Ainsi, édulcorer le HACCP (Hazard Analysis Critical Control Point), comprenez : Analyse des risques et maîtrise des points critiques, pourrait être un bon pas vers la bonne voie pour de pas dire, vers le bon sens.

Ce qui au départ ne devait être qu'une méthode de travail pragmatique est devenu au fil du temps une norme extrêmement contraignante s'agissant de la gestion de la ressource alimentaire. Cette méthode induit incontestablement le gaspillage constaté aussi bien en restauration commerciale qu'en restauration sociale.

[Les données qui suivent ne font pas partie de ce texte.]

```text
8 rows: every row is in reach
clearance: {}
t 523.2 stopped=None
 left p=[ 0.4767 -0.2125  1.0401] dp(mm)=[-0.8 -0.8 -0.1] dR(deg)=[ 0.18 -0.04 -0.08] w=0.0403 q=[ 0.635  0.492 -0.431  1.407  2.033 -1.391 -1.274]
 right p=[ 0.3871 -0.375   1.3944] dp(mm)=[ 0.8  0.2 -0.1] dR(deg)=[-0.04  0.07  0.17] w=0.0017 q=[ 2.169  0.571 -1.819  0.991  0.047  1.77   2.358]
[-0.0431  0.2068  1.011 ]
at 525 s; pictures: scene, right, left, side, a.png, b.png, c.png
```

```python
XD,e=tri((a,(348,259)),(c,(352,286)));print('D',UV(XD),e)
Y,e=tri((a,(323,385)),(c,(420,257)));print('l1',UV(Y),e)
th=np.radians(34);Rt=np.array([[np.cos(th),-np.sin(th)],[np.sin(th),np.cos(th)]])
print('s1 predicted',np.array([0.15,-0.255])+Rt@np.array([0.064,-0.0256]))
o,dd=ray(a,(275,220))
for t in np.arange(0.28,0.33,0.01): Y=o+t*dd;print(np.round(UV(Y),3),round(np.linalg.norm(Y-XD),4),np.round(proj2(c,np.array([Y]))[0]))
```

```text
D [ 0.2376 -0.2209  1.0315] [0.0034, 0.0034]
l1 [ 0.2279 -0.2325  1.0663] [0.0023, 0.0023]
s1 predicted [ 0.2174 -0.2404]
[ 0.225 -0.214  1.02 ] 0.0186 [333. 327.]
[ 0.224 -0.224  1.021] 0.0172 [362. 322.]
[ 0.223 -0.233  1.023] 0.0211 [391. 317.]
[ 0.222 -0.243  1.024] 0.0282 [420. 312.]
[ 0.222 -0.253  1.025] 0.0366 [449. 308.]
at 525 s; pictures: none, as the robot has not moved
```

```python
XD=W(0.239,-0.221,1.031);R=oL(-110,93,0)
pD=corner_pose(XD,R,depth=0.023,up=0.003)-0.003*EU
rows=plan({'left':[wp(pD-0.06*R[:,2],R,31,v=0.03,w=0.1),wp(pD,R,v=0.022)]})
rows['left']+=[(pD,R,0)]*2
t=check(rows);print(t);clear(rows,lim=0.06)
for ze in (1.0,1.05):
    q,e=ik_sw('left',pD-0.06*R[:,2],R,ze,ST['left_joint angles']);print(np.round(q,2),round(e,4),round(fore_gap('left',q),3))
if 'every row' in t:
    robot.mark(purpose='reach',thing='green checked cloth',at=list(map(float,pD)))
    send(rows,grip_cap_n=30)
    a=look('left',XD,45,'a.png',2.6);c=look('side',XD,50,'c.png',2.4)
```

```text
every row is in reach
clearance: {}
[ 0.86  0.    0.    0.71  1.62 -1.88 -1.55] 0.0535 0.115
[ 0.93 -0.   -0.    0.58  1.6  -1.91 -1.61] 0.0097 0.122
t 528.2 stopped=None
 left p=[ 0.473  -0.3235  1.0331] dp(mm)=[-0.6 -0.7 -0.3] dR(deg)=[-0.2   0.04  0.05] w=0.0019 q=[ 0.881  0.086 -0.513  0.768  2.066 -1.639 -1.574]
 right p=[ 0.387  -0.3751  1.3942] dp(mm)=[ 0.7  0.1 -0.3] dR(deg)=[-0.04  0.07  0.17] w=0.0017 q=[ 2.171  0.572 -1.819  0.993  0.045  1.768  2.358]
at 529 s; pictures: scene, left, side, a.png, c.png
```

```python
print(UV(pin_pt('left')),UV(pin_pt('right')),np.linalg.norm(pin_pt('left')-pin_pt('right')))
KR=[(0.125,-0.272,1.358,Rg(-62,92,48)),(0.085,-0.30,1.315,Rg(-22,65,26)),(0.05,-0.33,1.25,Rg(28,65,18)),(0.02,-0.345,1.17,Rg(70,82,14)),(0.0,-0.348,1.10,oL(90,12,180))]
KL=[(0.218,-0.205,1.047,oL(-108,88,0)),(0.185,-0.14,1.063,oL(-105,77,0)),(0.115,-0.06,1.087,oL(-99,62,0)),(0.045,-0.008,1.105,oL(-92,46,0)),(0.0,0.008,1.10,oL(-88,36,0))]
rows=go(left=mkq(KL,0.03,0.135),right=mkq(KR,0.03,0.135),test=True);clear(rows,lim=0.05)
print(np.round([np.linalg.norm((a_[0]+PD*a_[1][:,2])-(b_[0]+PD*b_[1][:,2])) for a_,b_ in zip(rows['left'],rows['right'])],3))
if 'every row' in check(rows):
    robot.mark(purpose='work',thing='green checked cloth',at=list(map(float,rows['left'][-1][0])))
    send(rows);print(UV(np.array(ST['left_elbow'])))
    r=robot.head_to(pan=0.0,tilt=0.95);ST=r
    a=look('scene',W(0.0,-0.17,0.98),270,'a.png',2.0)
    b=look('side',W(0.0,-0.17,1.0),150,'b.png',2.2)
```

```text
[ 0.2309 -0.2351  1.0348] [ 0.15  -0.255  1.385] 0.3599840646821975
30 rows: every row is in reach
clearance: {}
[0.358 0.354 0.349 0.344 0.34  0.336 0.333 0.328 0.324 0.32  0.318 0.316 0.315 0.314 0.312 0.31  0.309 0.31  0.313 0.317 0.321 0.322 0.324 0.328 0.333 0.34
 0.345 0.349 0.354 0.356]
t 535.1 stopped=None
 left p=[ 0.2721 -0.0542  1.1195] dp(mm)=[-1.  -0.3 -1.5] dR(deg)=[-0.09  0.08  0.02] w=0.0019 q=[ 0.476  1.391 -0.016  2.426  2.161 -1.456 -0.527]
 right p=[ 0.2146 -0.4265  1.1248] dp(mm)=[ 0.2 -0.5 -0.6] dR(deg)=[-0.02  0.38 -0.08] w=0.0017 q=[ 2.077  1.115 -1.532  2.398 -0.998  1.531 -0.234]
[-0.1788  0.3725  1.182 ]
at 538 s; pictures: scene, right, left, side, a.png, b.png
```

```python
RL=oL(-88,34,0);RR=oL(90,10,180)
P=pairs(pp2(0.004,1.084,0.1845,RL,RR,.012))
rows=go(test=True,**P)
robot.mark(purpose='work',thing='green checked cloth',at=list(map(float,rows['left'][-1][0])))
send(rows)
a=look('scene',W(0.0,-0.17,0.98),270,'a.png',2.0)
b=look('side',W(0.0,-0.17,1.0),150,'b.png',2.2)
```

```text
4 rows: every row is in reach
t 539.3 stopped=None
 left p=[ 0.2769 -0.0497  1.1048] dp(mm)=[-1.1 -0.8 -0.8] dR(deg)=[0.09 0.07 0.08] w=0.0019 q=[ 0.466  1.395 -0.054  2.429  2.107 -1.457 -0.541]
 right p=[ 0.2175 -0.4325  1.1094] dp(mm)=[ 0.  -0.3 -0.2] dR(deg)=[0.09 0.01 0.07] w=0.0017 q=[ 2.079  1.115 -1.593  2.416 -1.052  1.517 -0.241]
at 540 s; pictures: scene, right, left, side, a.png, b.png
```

Faire "sauter ce verrou" permettrait notamment à des étudiants et à des retraités aux fins de mois difficiles, de se restaurer grâce aux excédents de la restauration collective sociale, une fois les contingences logistiques levées.

Que fait le politique?

Lors des assises de l'alimentation qui se sont déroulées à Poitiers en juin 2013, j'ai rencontré Guillaume Garrot, alors Ministre en charge de l'agroalimentaire.

Cet homme qui avait en quelques mois, mesuré l'extraordinaire gachis financier et environnemental que représente le gaspillage alimentaire, m'avait invité à rejoindre son groupe de travail pour y apporter des idées.

Ayant travaillé sur le sujet pour CAP21, j'ai proposé la mise en place d'un plan expérimental de lutte contre ce fléau en Poitou-Charentes.

Le courrier que j'ai adressé en ce sens à madame Royal, alors Présidente de cette région, n'aura manifestement eu aucun écho, car je n'ai jamais eu de réponse. Guillaume Garrot quand à lui, aura fait les frais du dernier remaniement ministériel et la lutte contre le gaspillage alimentaire rangée au "placard" en attendant qu'un prochain Ministre de l'Agroalimentaire veuille bien mettre les mains ...dans la benne.

En conclusion et afin de mieux mesurer ce que représente le gaspillage alimentaire, il faut comprendre qu'un hectare sur deux est cultivé inutilement.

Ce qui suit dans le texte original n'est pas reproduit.